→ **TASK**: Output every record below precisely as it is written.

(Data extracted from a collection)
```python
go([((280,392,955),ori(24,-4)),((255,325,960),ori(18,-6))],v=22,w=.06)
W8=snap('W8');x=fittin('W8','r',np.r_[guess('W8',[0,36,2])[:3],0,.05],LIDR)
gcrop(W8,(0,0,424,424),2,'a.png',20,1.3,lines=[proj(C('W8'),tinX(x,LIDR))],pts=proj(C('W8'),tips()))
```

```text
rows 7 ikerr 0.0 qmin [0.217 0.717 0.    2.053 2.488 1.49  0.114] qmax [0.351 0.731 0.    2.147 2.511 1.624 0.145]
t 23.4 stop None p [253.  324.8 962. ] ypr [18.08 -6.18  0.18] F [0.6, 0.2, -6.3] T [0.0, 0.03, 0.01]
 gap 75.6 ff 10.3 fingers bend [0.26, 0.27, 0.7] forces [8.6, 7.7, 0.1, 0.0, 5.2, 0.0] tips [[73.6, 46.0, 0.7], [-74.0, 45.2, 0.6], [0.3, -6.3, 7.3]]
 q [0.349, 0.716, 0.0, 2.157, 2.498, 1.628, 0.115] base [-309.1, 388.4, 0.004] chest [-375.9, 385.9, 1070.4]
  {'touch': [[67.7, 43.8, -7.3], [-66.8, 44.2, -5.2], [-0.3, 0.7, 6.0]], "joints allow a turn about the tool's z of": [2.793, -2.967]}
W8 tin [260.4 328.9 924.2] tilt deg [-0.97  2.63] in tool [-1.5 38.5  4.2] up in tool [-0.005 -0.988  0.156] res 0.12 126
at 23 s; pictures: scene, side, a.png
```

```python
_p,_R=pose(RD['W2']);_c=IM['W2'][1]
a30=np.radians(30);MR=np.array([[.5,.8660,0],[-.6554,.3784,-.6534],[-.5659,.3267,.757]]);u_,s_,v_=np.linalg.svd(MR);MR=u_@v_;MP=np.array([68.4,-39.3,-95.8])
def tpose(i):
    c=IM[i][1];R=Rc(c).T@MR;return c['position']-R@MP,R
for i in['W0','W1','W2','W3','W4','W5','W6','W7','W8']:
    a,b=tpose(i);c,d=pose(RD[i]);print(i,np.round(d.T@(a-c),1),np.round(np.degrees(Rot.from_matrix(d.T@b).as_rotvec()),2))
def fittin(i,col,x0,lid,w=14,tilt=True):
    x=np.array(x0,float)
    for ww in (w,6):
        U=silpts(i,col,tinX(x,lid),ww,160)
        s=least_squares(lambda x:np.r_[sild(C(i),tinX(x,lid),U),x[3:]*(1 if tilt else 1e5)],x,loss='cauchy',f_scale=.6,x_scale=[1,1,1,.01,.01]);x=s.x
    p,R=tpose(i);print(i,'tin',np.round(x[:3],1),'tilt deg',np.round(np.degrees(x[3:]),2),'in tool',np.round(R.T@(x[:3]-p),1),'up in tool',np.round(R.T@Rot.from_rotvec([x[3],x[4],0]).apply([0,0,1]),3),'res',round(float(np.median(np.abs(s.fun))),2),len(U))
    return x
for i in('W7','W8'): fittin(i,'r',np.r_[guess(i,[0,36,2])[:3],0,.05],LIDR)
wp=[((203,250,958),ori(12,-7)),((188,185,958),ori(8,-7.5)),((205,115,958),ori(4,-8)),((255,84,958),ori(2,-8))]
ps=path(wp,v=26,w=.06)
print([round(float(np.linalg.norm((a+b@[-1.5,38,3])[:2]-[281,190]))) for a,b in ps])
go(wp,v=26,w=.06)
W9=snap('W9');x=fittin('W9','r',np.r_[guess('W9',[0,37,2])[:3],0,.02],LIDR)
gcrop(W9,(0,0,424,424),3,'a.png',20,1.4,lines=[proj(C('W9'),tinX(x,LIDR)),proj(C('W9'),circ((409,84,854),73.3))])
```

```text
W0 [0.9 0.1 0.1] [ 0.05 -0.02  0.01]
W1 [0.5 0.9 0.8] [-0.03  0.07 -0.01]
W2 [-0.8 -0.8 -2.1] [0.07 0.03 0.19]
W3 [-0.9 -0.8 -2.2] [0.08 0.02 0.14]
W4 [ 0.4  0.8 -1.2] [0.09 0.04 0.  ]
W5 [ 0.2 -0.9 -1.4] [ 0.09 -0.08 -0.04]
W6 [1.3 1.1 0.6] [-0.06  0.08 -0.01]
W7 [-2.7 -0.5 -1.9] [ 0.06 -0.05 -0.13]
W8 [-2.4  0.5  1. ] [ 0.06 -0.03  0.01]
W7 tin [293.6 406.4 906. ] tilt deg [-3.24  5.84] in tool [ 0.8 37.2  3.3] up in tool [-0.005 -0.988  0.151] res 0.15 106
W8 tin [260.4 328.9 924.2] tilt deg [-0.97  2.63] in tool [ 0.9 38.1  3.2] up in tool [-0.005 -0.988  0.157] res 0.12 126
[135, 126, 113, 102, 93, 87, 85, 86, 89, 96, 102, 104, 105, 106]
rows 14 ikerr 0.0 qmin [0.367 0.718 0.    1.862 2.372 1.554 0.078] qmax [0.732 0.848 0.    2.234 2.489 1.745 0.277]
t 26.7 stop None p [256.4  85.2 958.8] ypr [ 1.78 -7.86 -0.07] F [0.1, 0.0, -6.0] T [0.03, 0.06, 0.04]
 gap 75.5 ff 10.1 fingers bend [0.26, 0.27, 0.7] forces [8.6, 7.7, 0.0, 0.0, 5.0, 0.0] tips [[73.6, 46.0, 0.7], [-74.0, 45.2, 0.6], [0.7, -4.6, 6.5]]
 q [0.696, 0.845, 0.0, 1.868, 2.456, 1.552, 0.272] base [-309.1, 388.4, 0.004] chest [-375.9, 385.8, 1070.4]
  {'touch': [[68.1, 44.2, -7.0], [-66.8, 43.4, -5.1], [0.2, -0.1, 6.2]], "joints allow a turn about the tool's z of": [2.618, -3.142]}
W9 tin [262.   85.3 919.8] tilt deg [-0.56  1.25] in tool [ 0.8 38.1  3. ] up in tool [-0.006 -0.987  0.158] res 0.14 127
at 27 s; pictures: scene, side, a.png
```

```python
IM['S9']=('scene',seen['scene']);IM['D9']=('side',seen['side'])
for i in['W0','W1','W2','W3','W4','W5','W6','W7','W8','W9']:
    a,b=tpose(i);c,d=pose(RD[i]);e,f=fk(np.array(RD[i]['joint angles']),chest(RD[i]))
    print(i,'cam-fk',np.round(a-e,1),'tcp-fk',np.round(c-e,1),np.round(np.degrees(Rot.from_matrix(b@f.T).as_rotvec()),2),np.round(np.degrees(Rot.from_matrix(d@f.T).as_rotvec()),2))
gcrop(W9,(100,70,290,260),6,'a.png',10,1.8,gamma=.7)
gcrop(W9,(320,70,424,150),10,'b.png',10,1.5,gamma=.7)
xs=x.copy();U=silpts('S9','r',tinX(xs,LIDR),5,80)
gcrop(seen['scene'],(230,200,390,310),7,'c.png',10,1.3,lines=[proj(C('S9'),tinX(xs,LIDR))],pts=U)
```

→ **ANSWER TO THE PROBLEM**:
```python
go([((280,392,955),ori(24,-4)),((255,325,960),ori(18,-6))],v=22,w=.06)
W8=snap('W8');x=fittin('W8','r',np.r_[guess('W8',[0,36,2])[:3],0,.05],LIDR)
gcrop(W8,(0,0,424,424),2,'a.png',20,1.3,lines=[proj(C('W8'),tinX(x,LIDR))],pts=proj(C('W8'),tips()))
```

```text
rows 7 ikerr 0.0 qmin [0.217 0.717 0.    2.053 2.488 1.49  0.114] qmax [0.351 0.731 0.    2.147 2.511 1.624 0.145]
t 23.4 stop None p [253.  324.8 962. ] ypr [18.08 -6.18  0.18] F [0.6, 0.2, -6.3] T [0.0, 0.03, 0.01]
 gap 75.6 ff 10.3 fingers bend [0.26, 0.27, 0.7] forces [8.6, 7.7, 0.1, 0.0, 5.2, 0.0] tips [[73.6, 46.0, 0.7], [-74.0, 45.2, 0.6], [0.3, -6.3, 7.3]]
 q [0.349, 0.716, 0.0, 2.157, 2.498, 1.628, 0.115] base [-309.1, 388.4, 0.004] chest [-375.9, 385.9, 1070.4]
  {'touch': [[67.7, 43.8, -7.3], [-66.8, 44.2, -5.2], [-0.3, 0.7, 6.0]], "joints allow a turn about the tool's z of": [2.793, -2.967]}
W8 tin [260.4 328.9 924.2] tilt deg [-0.97  2.63] in tool [-1.5 38.5  4.2] up in tool [-0.005 -0.988  0.156] res 0.12 126
at 23 s; pictures: scene, side, a.png
```

```python
_p,_R=pose(RD['W2']);_c=IM['W2'][1]
a30=np.radians(30);MR=np.array([[.5,.8660,0],[-.6554,.3784,-.6534],[-.5659,.3267,.757]]);u_,s_,v_=np.linalg.svd(MR);MR=u_@v_;MP=np.array([68.4,-39.3,-95.8])
def tpose(i):
    c=IM[i][1];R=Rc(c).T@MR;return c['position']-R@MP,R
for i in['W0','W1','W2','W3','W4','W5','W6','W7','W8']:
    a,b=tpose(i);c,d=pose(RD[i]);print(i,np.round(d.T@(a-c),1),np.round(np.degrees(Rot.from_matrix(d.T@b).as_rotvec()),2))
def fittin(i,col,x0,lid,w=14,tilt=True):
    x=np.array(x0,float)
    for ww in (w,6):
        U=silpts(i,col,tinX(x,lid),ww,160)
        s=least_squares(lambda x:np.r_[sild(C(i),tinX(x,lid),U),x[3:]*(1 if tilt else 1e5)],x,loss='cauchy',f_scale=.6,x_scale=[1,1,1,.01,.01]);x=s.x
    p,R=tpose(i);print(i,'tin',np.round(x[:3],1),'tilt deg',np.round(np.degrees(x[3:]),2),'in tool',np.round(R.T@(x[:3]-p),1),'up in tool',np.round(R.T@Rot.from_rotvec([x[3],x[4],0]).apply([0,0,1]),3),'res',round(float(np.median(np.abs(s.fun))),2),len(U))
    return x
for i in('W7','W8'): fittin(i,'r',np.r_[guess(i,[0,36,2])[:3],0,.05],LIDR)
wp=[((203,250,958),ori(12,-7)),((188,185,958),ori(8,-7.5)),((205,115,958),ori(4,-8)),((255,84,958),ori(2,-8))]
ps=path(wp,v=26,w=.06)
print([round(float(np.linalg.norm((a+b@[-1.5,38,3])[:2]-[281,190]))) for a,b in ps])
go(wp,v=26,w=.06)
W9=snap('W9');x=fittin('W9','r',np.r_[guess('W9',[0,37,2])[:3],0,.02],LIDR)
gcrop(W9,(0,0,424,424),3,'a.png',20,1.4,lines=[proj(C('W9'),tinX(x,LIDR)),proj(C('W9'),circ((409,84,854),73.3))])
```

```text
W0 [0.9 0.1 0.1] [ 0.05 -0.02  0.01]
W1 [0.5 0.9 0.8] [-0.03  0.07 -0.01]
W2 [-0.8 -0.8 -2.1] [0.07 0.03 0.19]
W3 [-0.9 -0.8 -2.2] [0.08 0.02 0.14]
W4 [ 0.4  0.8 -1.2] [0.09 0.04 0.  ]
W5 [ 0.2 -0.9 -1.4] [ 0.09 -0.08 -0.04]
W6 [1.3 1.1 0.6] [-0.06  0.08 -0.01]
W7 [-2.7 -0.5 -1.9] [ 0.06 -0.05 -0.13]
W8 [-2.4  0.5  1. ] [ 0.06 -0.03  0.01]
W7 tin [293.6 406.4 906. ] tilt deg [-3.24  5.84] in tool [ 0.8 37.2  3.3] up in tool [-0.005 -0.988  0.151] res 0.15 106
W8 tin [260.4 328.9 924.2] tilt deg [-0.97  2.63] in tool [ 0.9 38.1  3.2] up in tool [-0.005 -0.988  0.157] res 0.12 126
[135, 126, 113, 102, 93, 87, 85, 86, 89, 96, 102, 104, 105, 106]
rows 14 ikerr 0.0 qmin [0.367 0.718 0.    1.862 2.372 1.554 0.078] qmax [0.732 0.848 0.    2.234 2.489 1.745 0.277]
t 26.7 stop None p [256.4  85.2 958.8] ypr [ 1.78 -7.86 -0.07] F [0.1, 0.0, -6.0] T [0.03, 0.06, 0.04]
 gap 75.5 ff 10.1 fingers bend [0.26, 0.27, 0.7] forces [8.6, 7.7, 0.0, 0.0, 5.0, 0.0] tips [[73.6, 46.0, 0.7], [-74.0, 45.2, 0.6], [0.7, -4.6, 6.5]]
 q [0.696, 0.845, 0.0, 1.868, 2.456, 1.552, 0.272] base [-309.1, 388.4, 0.004] chest [-375.9, 385.8, 1070.4]
  {'touch': [[68.1, 44.2, -7.0], [-66.8, 43.4, -5.1], [0.2, -0.1, 6.2]], "joints allow a turn about the tool's z of": [2.618, -3.142]}
W9 tin [262.   85.3 919.8] tilt deg [-0.56  1.25] in tool [ 0.8 38.1  3. ] up in tool [-0.006 -0.987  0.158] res 0.14 127
at 27 s; pictures: scene, side, a.png
```

```python
IM['S9']=('scene',seen['scene']);IM['D9']=('side',seen['side'])
for i in['W0','W1','W2','W3','W4','W5','W6','W7','W8','W9']:
    a,b=tpose(i);c,d=pose(RD[i]);e,f=fk(np.array(RD[i]['joint angles']),chest(RD[i]))
    print(i,'cam-fk',np.round(a-e,1),'tcp-fk',np.round(c-e,1),np.round(np.degrees(Rot.from_matrix(b@f.T).as_rotvec()),2),np.round(np.degrees(Rot.from_matrix(d@f.T).as_rotvec()),2))
gcrop(W9,(100,70,290,260),6,'a.png',10,1.8,gamma=.7)
gcrop(W9,(320,70,424,150),10,'b.png',10,1.5,gamma=.7)
xs=x.copy();U=silpts('S9','r',tinX(xs,LIDR),5,80)
gcrop(seen['scene'],(230,200,390,310),7,'c.png',10,1.3,lines=[proj(C('S9'),tinX(xs,LIDR))],pts=U)
```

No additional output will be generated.